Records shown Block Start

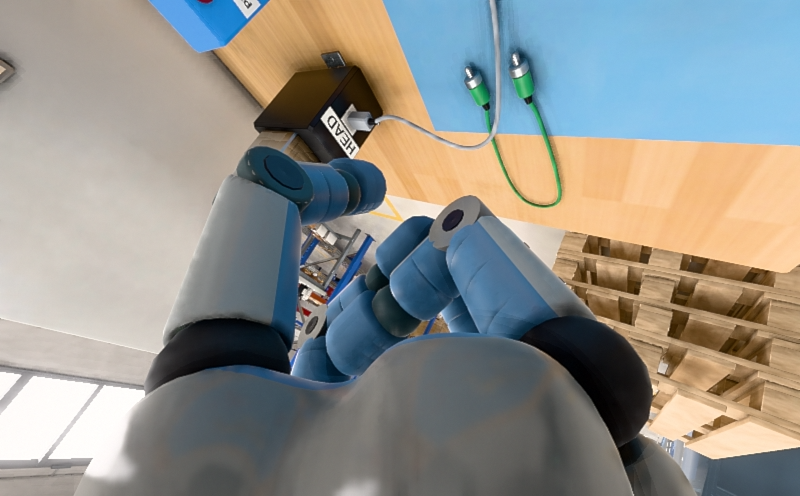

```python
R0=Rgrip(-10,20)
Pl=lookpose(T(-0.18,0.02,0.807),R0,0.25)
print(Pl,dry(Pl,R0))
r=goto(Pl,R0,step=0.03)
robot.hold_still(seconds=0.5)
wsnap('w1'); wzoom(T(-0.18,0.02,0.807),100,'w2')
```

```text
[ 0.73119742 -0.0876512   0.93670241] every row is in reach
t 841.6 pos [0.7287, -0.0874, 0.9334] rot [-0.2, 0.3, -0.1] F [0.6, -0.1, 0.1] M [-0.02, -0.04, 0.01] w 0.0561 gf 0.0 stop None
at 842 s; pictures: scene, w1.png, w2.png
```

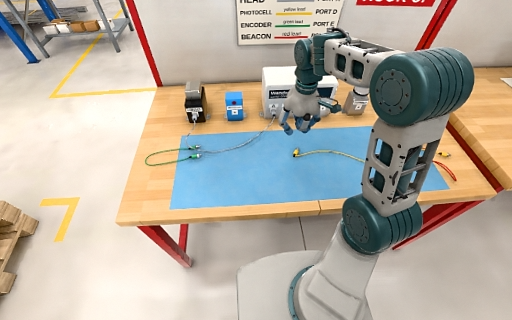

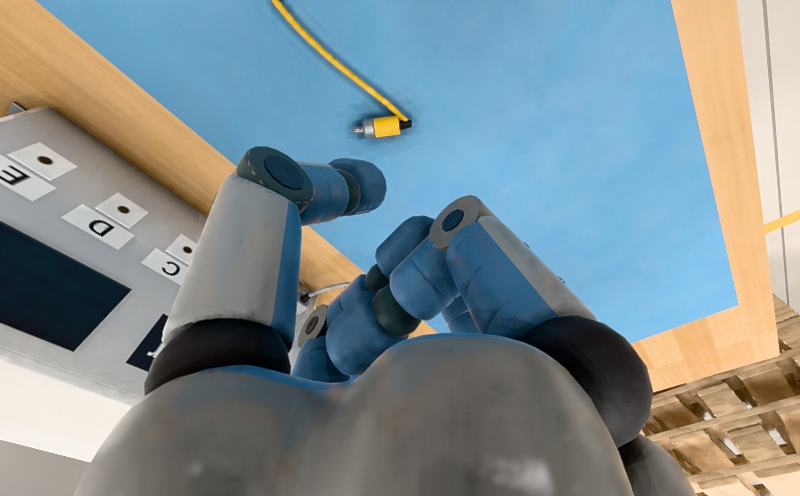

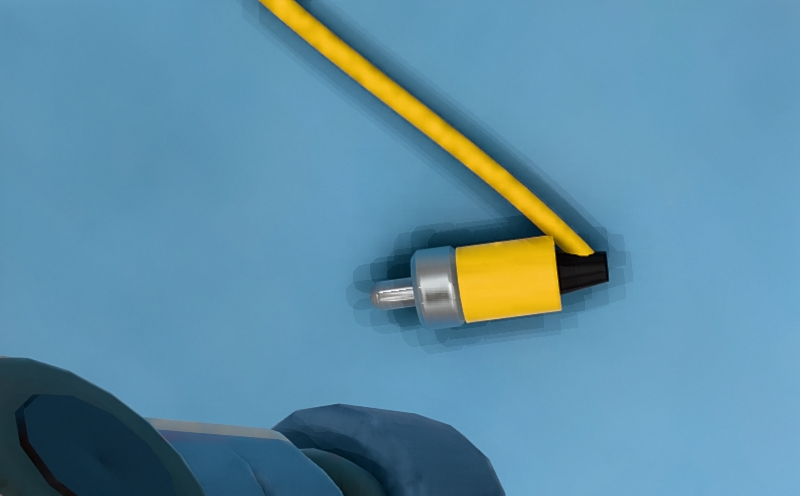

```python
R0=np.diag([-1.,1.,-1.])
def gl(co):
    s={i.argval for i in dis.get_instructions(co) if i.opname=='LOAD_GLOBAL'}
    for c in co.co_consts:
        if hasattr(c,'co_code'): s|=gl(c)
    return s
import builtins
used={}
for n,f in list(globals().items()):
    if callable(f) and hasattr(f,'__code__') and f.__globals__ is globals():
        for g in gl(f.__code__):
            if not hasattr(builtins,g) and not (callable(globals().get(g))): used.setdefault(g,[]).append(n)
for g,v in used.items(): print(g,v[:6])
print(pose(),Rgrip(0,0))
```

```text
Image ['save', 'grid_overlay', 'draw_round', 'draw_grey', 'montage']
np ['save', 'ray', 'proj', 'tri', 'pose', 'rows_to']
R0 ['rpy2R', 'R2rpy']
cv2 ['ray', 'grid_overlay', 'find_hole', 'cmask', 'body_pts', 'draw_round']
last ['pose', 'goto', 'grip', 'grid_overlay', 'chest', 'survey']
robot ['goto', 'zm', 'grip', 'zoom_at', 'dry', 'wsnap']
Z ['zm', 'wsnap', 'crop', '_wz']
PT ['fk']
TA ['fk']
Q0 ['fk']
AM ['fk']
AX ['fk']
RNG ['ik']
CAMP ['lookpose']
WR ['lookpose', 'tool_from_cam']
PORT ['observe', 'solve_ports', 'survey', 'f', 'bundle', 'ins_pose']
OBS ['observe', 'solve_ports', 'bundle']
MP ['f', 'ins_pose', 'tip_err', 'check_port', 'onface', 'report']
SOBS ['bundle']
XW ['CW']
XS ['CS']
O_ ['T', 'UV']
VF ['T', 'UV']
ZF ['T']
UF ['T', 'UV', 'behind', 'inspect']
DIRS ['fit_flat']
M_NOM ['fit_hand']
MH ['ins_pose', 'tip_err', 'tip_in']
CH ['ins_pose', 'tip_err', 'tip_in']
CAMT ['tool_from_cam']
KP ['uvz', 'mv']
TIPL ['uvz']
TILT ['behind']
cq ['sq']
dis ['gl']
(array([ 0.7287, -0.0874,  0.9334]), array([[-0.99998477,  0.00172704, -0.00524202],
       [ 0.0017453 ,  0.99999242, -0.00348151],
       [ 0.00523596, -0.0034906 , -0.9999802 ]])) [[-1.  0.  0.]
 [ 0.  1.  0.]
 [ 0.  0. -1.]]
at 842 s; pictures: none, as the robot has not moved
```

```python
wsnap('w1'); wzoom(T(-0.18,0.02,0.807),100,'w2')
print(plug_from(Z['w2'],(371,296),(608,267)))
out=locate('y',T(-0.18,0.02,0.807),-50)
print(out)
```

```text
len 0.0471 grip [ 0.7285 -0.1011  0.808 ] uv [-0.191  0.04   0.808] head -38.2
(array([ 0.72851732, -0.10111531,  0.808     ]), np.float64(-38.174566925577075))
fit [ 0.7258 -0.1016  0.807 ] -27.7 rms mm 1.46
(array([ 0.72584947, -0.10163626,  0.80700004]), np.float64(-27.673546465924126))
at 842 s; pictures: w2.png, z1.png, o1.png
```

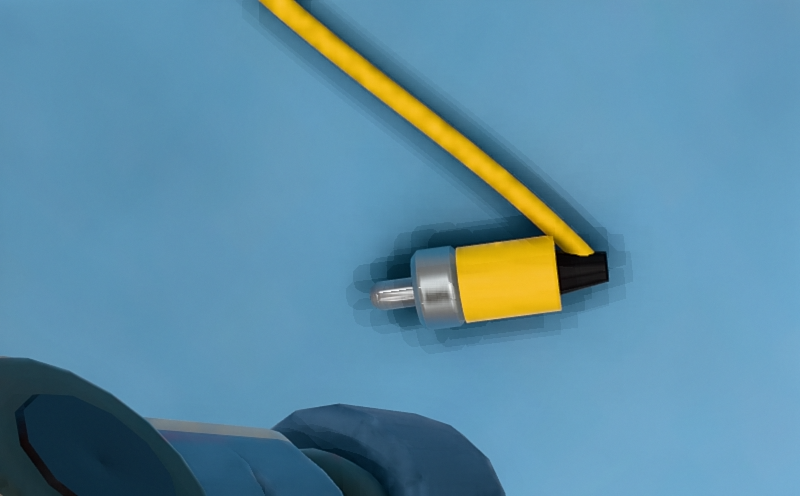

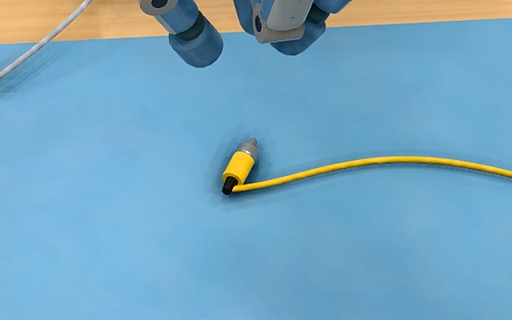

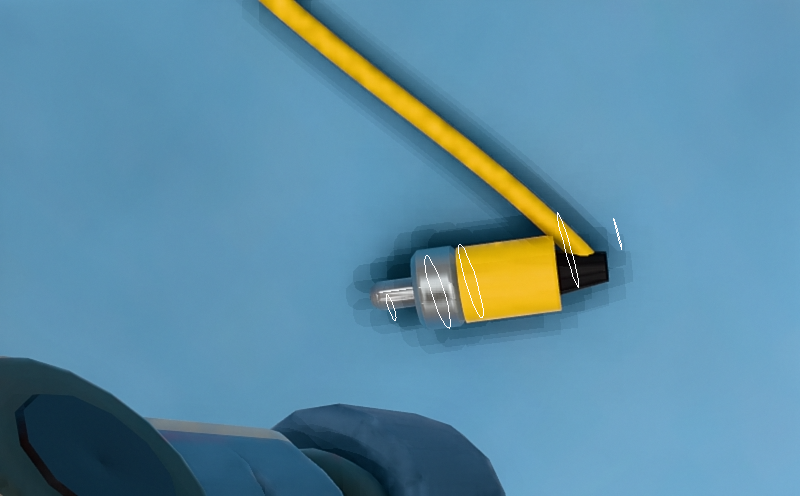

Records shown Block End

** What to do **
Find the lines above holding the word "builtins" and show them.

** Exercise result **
import builtins
            if not hasattr(builtins,g) and not (callable(globals().get(g))): used.setdefault(g,[]).append(n)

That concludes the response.